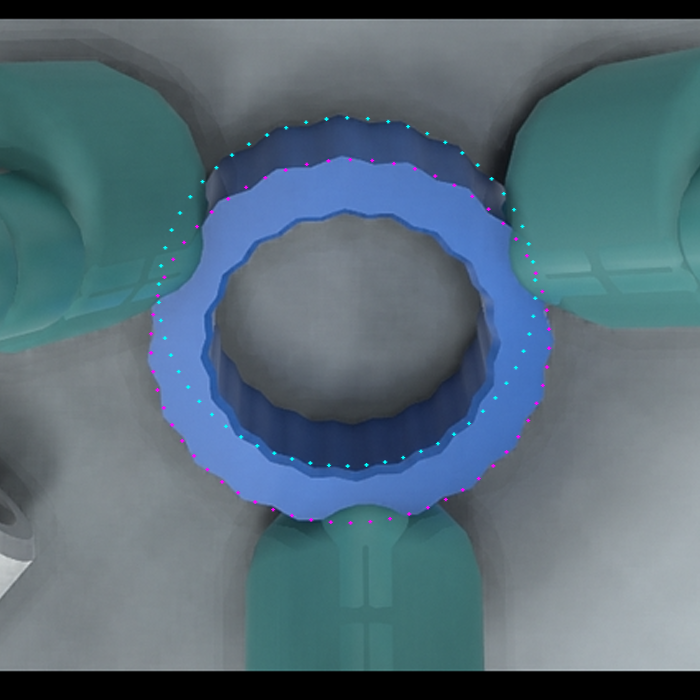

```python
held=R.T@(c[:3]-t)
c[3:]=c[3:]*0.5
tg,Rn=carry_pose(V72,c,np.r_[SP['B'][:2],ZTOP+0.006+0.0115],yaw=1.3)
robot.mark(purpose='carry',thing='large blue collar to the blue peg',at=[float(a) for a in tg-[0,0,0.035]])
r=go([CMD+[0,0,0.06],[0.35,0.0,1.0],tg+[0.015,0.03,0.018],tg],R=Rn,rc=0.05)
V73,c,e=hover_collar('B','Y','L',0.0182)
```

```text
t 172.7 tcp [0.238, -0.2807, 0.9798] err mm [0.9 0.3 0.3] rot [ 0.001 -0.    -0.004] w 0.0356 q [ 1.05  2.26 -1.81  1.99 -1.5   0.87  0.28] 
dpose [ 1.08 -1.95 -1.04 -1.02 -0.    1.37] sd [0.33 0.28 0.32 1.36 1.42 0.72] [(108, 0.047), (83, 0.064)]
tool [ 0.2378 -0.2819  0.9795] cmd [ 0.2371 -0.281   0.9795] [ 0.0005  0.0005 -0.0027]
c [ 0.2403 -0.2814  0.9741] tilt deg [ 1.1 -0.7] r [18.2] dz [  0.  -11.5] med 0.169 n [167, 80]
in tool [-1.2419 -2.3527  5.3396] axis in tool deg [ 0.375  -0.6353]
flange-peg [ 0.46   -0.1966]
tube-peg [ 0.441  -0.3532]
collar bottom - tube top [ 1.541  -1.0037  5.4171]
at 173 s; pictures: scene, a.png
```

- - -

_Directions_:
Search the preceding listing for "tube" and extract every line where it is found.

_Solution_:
tube-peg [ 0.441  -0.3532]
collar bottom - tube top [ 1.541  -1.0037  5.4171]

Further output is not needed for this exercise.